In this movie we're going to learn how to compare two different commits. Now when I say compare commits, we're not actually comparing the commit snapshot, just those changes that were made that are stored with that commit. We're comparing the directory that that commit references; the actual state of all the files in the repository at that point in time. And that makes sense because a commit is not just a snapshot of those changes, but it includes all of the ancestors all the way back to the beginning of the repository as well. And the sum total of all those ancestors is the directory, or tree, at that point in time where the commit is.
So when we compare commits what we're actually doing is comparing two directories and seeing what has changed between those two directories. Now it might be comparing what's changed over time. For example, I might be comparing a commit that I made on Monday morning with a commit that I made on Friday afternoon, and comparing those two directories will show me all of the changes that have been made during that one week. Or once we learn about branches, which we'll do in the next chapter, we can compare two different branches to see how they differ. What's changed in each of these branches? In order to make these comparisons we're going to use a tool that's already familiar to us, and that is diff.
When we used it the first time, we just used it simply by saying git diff. And what that did was it returned the changes that were made between our working directory and the staging index. So it's all the things that could be put into our staging area, changes that we had made recently that were not yet staged. Once we put them into the staging area, they didn't show up in git diff anymore, you'll remember we had to add another option to it, which was staged or cached, and those are synonymous. And what those do is they show us the difference between the staging index and the repository or HEAD, where the HEAD pointer is pointing.
Well, the diff tool is very flexible and allows us to pass in other things as well so that we can compare more than just our working directory, staging index, and repository. If we pass in a SHA that references a commit, it will show us the difference between our working directory and the directory at the point in time that that commit was made. So for example, let's do git log --oneline, and let's get a list here, and I'm going to use this one right here, cdae0ed. If we say git diff, and then we just pass in that SHA, that reference to the commit, Moved sunglasses higher in list of suggested outdoor items, now it returns to me all the differences between the directory at that point in time and my current working directory.

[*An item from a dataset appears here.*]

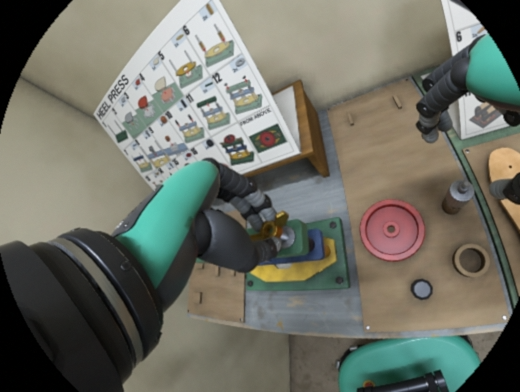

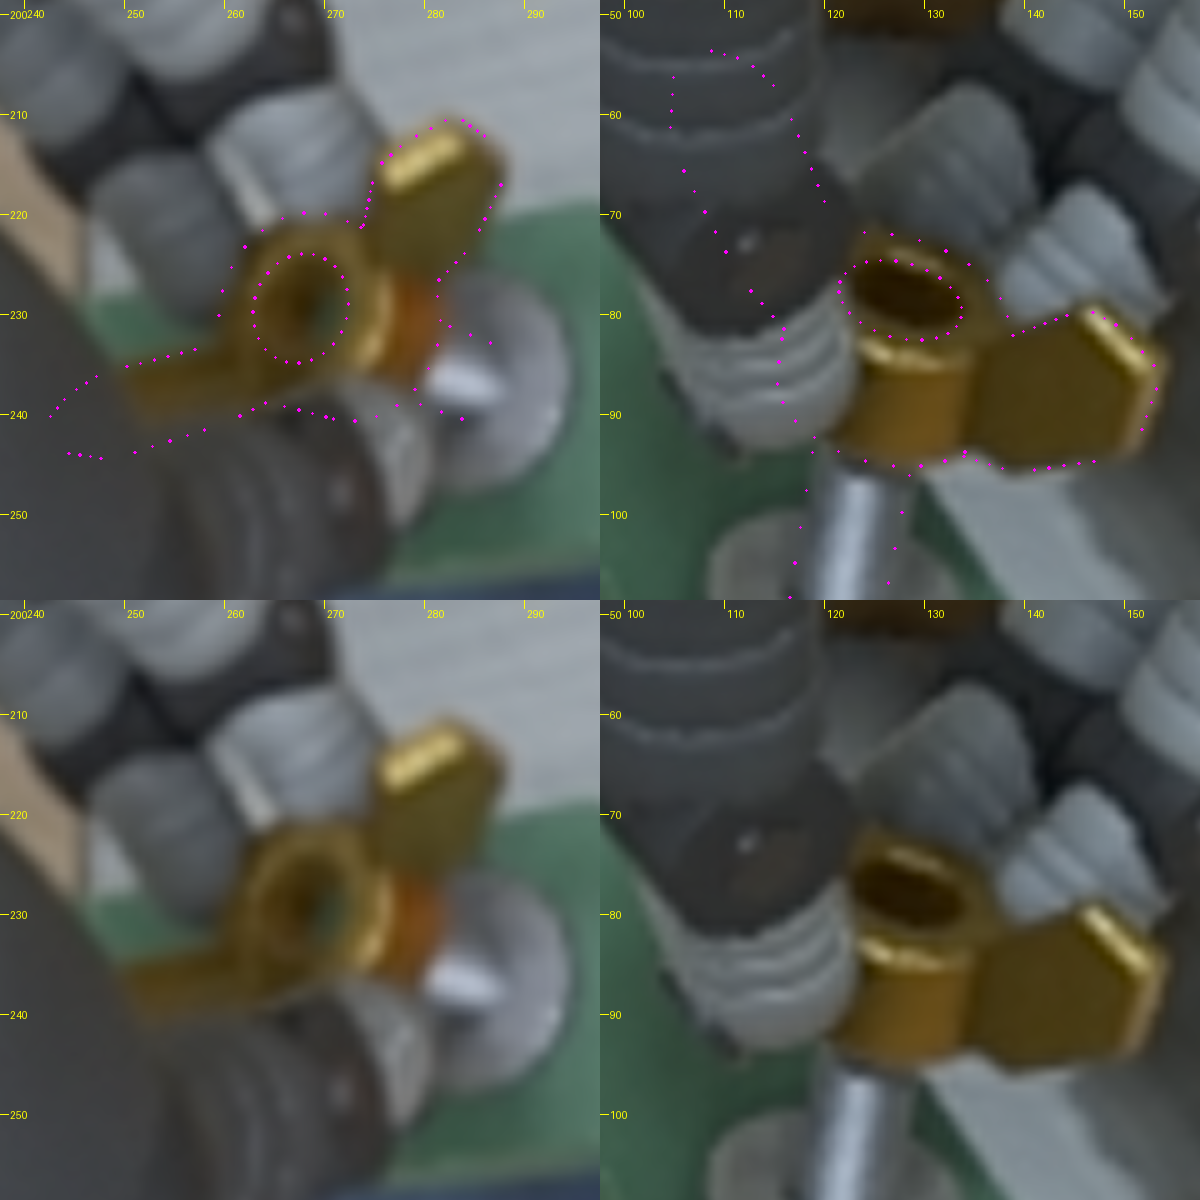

Let's take a look at another one. Let's go up here, let's pick out one further back, this has lots of changes. Let's clear our screen, git diff, and in that one, 1506576, hit Return. And now you see I get lots of changes. It's showing me all the different things that have changed, including renaming files and things like that. I'll hit Q to quit. Okay, that's nice, because then what we can do is we can compare where we are now against a previous point in time, basically just looking back. What's changed since this point in time? And we can be more specific by passing in a specific file.
For example, if we wanted to use that same commit and find out what's different about the tours.html file only, look it up and tell us. This is a comparison between this previous point in time and your working directory now. It's a very handy tool. Now we don't just have to use our working directory, we can actually compare any two commits at all. We can just pass in two different tree-ishes using a range. We saw the range before when we were working with the log file, so it's just between two arbitrary commits. Let's do git log --oneline again, so we can see a list of those commits.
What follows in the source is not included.